Samhan lost a lot of weight in between his junior and senior seasons, in a bid to make himself into a serious NBA draft prospect. It worked, in the sense that he did become a genuine draft prospect. However, the main thing that held Samhan back was his athleticism, or his lack thereof. And losing all the weight didn’t change that. He went from being big and very slow, to being slightly less big and still very slow. Samhan’s speed and lack of leaping ability hurts him defensively – particularly on the perimeter, where he is absolutely terrible – and it also hurts him offensively. For all the good footwork and touch around the basket, Samhan can struggle to score against athletic big men, of which the NBA is never lacking. He rebounds, he scores, he’ll block your shot if you get near him, and he won’t lack for confidence or eyebrows…..but he’s just not quick enough.
I don’t know what to suggest that could improve his chances.
Moussa Seck
Seck was on the Mavericks summer league roster last year as well. At that time, I wrote this about him:
When he was 19 years old, Moussa Seck was a streetside cosmetics vendor in his native Senegal who had never played basketball before. He was spotted on the street by a scout, who may have picked up on the subtle fact that Seck is 7’4 tall. He’s now 22, which means he’s far from a polished and experienced basketball product. But he’s still 7’4, so people are still interested in him. Seck spent last year with Poderosa Supernova Montegranaro, the feeder team of Serie A team Premiata Montegranaro. They play in a division so far below the big league team that I can’t tell you a single other fact about them. To play in a lower standard of basketball and still be Googleable is damn near impossible. But, at the very least, it’s the start of a CV.
Seck is also 220lbs, which is only slightly more than what I weigh. Except I’m 6’3 and he’s 7’4. I don’t know what this says about either of us.
In the time since that was written, absolutely nothing has happened that I can tell you about. If Seck has played, I don’t know where or how well; if Seck has developed, I could not say. The Mavericks clearly see something that they like, yet that something might simply be his height. We as outsiders have nothing else to go on.
Sims was covered in the Celtics summer league round-up from last week. The Orlando summer league has now finished, and Sims averaged 7.5 points and 1.8 rebounds for the team. He also totalled 0 assists.
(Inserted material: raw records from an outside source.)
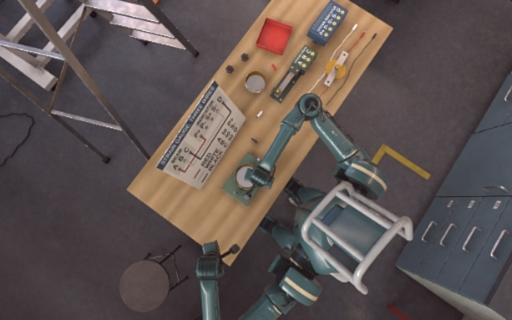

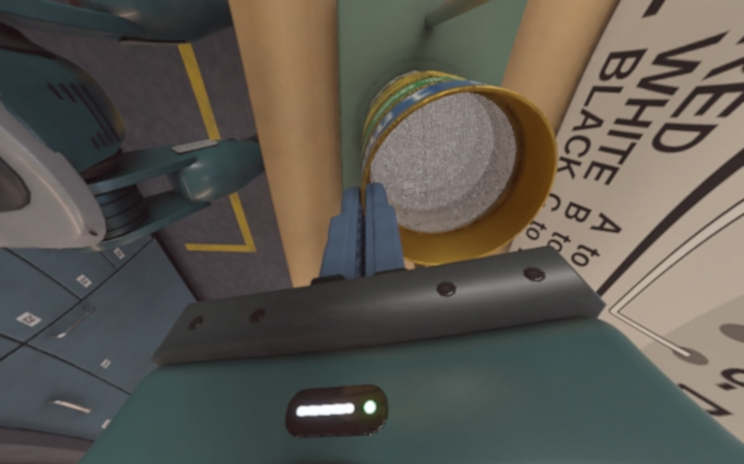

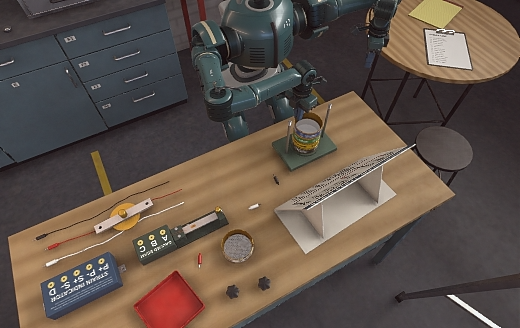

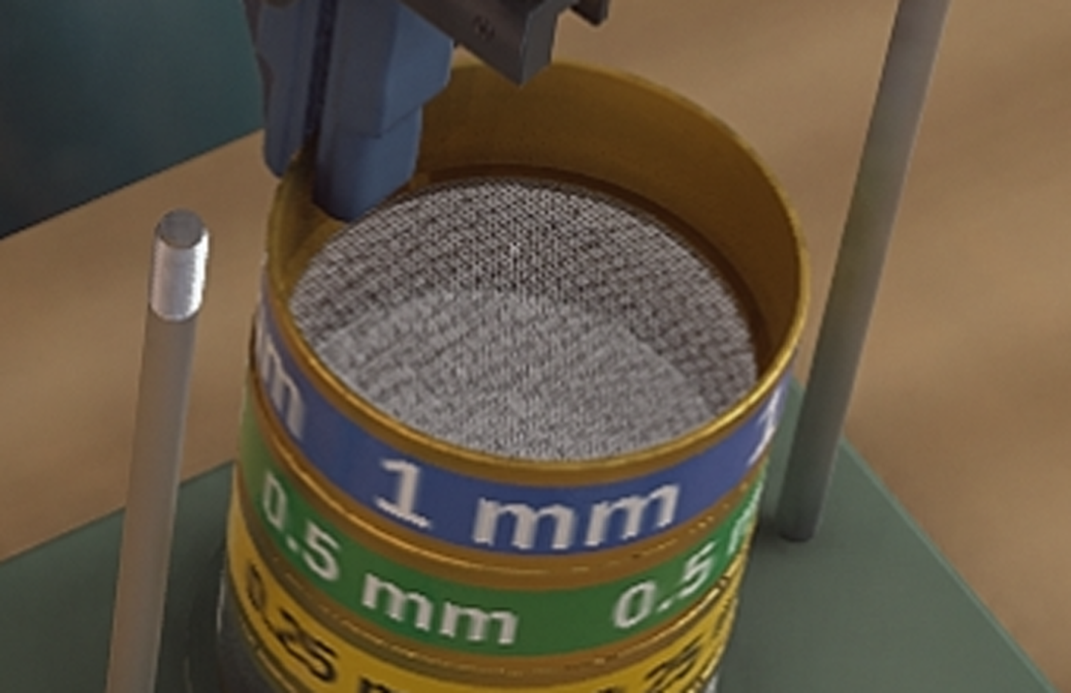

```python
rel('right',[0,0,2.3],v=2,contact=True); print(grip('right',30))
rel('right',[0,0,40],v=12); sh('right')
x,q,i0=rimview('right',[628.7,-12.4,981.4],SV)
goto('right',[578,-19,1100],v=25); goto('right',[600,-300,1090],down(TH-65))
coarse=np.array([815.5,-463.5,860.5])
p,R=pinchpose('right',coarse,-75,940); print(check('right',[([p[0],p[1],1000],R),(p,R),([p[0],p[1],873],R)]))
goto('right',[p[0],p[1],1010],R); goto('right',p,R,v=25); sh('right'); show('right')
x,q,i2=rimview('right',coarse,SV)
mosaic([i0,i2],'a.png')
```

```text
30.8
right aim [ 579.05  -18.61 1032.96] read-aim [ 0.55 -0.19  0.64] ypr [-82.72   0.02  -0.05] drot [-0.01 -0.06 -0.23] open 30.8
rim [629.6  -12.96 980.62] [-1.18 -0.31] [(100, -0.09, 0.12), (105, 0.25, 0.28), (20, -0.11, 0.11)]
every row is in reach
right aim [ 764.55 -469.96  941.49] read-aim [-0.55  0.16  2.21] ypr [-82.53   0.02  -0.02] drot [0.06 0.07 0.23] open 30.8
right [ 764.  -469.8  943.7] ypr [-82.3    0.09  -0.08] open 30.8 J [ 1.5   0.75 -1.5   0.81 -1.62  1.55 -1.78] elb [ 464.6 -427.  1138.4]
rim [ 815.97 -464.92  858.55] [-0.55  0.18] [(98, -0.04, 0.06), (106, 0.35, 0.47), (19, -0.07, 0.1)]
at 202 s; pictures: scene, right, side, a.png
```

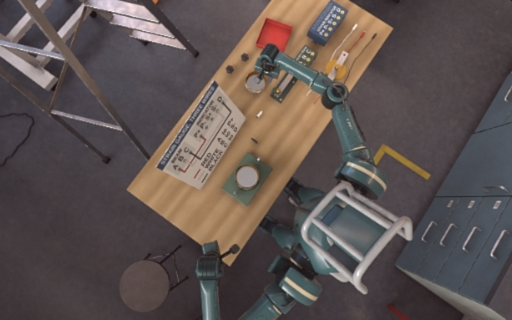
Sy came to the NBA last year, despite being 28 years old and a successful player in France, to give the dream a shot. He was going to sign in training camp with the Mavericks, but did not do so because he could not get a visa finalised in time. 9 months on, the Mavericks finally get their chance to see him.
When his visa finally came through, Sy was made the fourth overall pick in the D-League draft by the Bakersfield Jam. Sy was released by the team due to injury before the season started, but returned in early December to averaged 15.0 points and 7.3 rebounds per game. The veteran of the French league took the huge discount to come to America in order to see if he could make the NBA, but he changed his mind on that fairly quickly. After only 16 games and six weeks with the Jam, Sy was bought out of his D-League contract to go play in Spain with CB Murcia. In the ACB for the first time, Sy averaged only 5.8 points and 4.5 rebounds, and was not been able to do enough to prevent Murcia from being relegated to the LEB Gold.
Unless Dallas really like what they see, a return to France next year looks somewhat inevitable.
Eric Tramiel
Eric Tramiel is a 6’7 forward who just graduate from North Texas, and who thus gets a summer league chance due to local ties. In keeping with my policy of watching every player ever and taking notes – which runs concurrent with my policy of telling everybody I do this in a bid to look like the ultimate nerd – I took the following notes about Tramiel from watching him at North Texas last year:
OK rebounder, no assists, high turnovers, average shot blocker. A scorer. Lots of foul shots, but a poor %. Occasional 3. Face-up power forward.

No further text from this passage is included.